立海大附属には部活動のために地方から入学する生徒も多く、一定の予算をかけて中高合同の寮が用意されている。内装も綺麗で、食堂では栄養バランスの計算されつくしたメニューが日替わりで出される。それでも毛利はその完璧な寮を選ばず、一般の単身者用賃貸マンションに一人で暮らしていた。
 オートロック完備、風呂トイレはセパレートで独立洗面台もある十畳の1K。二口ガスコンロのキッチンと居住スペースの間には建て付けの良い扉がある。ベッドはセミダブルサイズで、二人掛けのソファも置かれている。スチールシェルフに置かれた40型の液晶テレビと最新型のブルーレイレコーダー。それらの間には雑誌やテニス用具、取り込んだ洗濯物や空になったペットボトルなんかが散乱している。季節感を失うほど空調の効いた空間にはいつも爆音でロックが流れている。

 それが毛利の住む部屋だった。

SHOW ME HOW TO LOVE

 仁王はベッドに凭れて雑誌を読んでいた。床から拾い上げた二週間前の週間漫画雑誌にはいくつか定期的に読んでいる連載があった。いつも誰かに借りるから、仁王は自分の金でそれらの漫画を読んだことはなかった。このところまともに学校へ行っていなかったせいで、仁王にとっての最新はその号だった。
 なんや、仁王、来とったんか。
 爆音で流れるロックの合間、後ろから声が掛かって、仁王は振り返る。この部屋に訪れたときからずっと眠っていた毛利の、いつもより重た気な目と目が合った。服は着ていなくて、おそらくまた女でも連れ込んでいたんだろうと仁王は彼を起こすことをしていなかった。おはよ、とだけ返して仁王は雑誌に戻る。
 何読んどるん?漫画。
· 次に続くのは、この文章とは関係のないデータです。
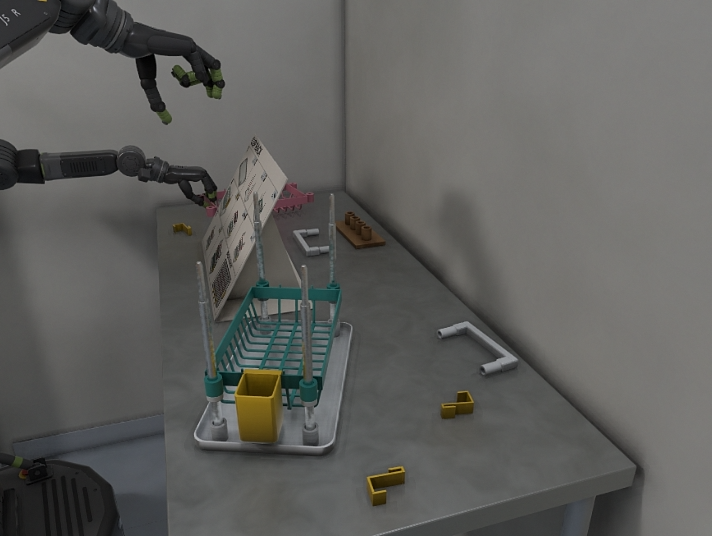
いや、それはわかるけど。後ろから覗き込みながら、毛利は仁王の髪に指を通す。三ヶ月前から仁王の髪は金色だった。その前は赤だった。中学に入る前から色素を取り去っていた仁王の髪は、どんな色でも鮮やかさを失うことなく受け入れる。その代償として、仁王の髪は限界まで傷んでいた。
 仁王、こっち向きんさい。
 傷みきって軋む髪に指を通しながら、毛利が言った。仁王は素直に従う。当然のように毛利が唇を重ねてくる。仁王も当たり前に受け入れた。
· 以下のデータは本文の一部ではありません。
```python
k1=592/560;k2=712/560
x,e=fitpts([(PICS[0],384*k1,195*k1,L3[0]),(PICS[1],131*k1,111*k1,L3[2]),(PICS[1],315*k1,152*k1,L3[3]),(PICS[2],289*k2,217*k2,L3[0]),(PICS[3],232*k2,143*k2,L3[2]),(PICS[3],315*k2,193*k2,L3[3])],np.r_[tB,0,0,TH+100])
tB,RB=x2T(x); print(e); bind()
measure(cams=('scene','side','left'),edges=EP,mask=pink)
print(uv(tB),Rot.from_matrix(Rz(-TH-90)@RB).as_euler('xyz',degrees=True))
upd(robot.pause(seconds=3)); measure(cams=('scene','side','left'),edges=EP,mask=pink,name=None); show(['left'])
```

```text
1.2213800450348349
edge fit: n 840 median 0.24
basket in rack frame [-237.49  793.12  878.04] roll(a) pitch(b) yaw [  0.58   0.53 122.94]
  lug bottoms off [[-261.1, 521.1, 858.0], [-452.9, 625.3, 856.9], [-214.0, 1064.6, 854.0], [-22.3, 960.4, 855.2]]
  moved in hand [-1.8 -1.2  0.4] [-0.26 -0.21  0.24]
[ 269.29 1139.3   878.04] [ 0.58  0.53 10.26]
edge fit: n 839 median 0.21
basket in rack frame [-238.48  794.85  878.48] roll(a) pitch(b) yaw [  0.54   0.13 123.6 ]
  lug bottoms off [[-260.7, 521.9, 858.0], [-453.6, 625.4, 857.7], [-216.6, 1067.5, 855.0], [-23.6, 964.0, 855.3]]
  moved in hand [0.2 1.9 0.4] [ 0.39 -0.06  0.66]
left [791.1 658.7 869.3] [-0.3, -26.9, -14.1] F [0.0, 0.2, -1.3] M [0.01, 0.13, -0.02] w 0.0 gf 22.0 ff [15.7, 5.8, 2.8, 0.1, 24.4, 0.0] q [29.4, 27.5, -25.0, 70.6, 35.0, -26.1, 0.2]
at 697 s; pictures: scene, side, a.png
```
 仁王も地方出身者だった。けれど特待生として単身乗り込んできたわけではなく、親の転勤でたまたまこの地へやって来ただけの話だった。
 テニスは小学校高学年から始めた。地元で負けたことはなかったから、地域でテニスの一番強い学校を選んだ。それが立海大附属で、地域どころか日本で一番強い中学なのだと知ったのは願書を出した後のことだ。無事合格を果たし、どうせなら天下取っちゃるよ、と意気込んで入学したものの、化け物じみた同級生に三人出くわしたところで早々に野望は捨てた。
 惰性のように在籍を続けたテニス部で出会ったのが毛利だった。全国最強に相応しく規律の厳しい部の中にあって、彼は異質だった。まず部活動にあまり顔を出さない。勝つことに妄執しているようにも見えない。それでいて彼らの学年の中では抜きん出た実力を持っていたから、二年生ながらに三年生が引退する前からレギュラーとして当たり前のように公式戦に出場していた。
 毛利が仁王と同じように地方から出てきた人間だったということが理由だったかはわからないが、すぐに彼らは打ち解けた。おそらく仁王の髪が生真面目な先輩から批判されるような色だったことも原因のひとつだったのだろう。とにかく毛利は仁王を気にかけたし、チームメイトを含む学友とそれほど馴れ合うでもなく、反抗期を迎え家庭にもあまり寄り付かなくなっていた仁王もその贔屓を素直に受け入れた。最初の大きな大会をベンチで終え、秋を迎える頃には仁王は週の半分近くを毛利の部屋で過ごすようになっていた。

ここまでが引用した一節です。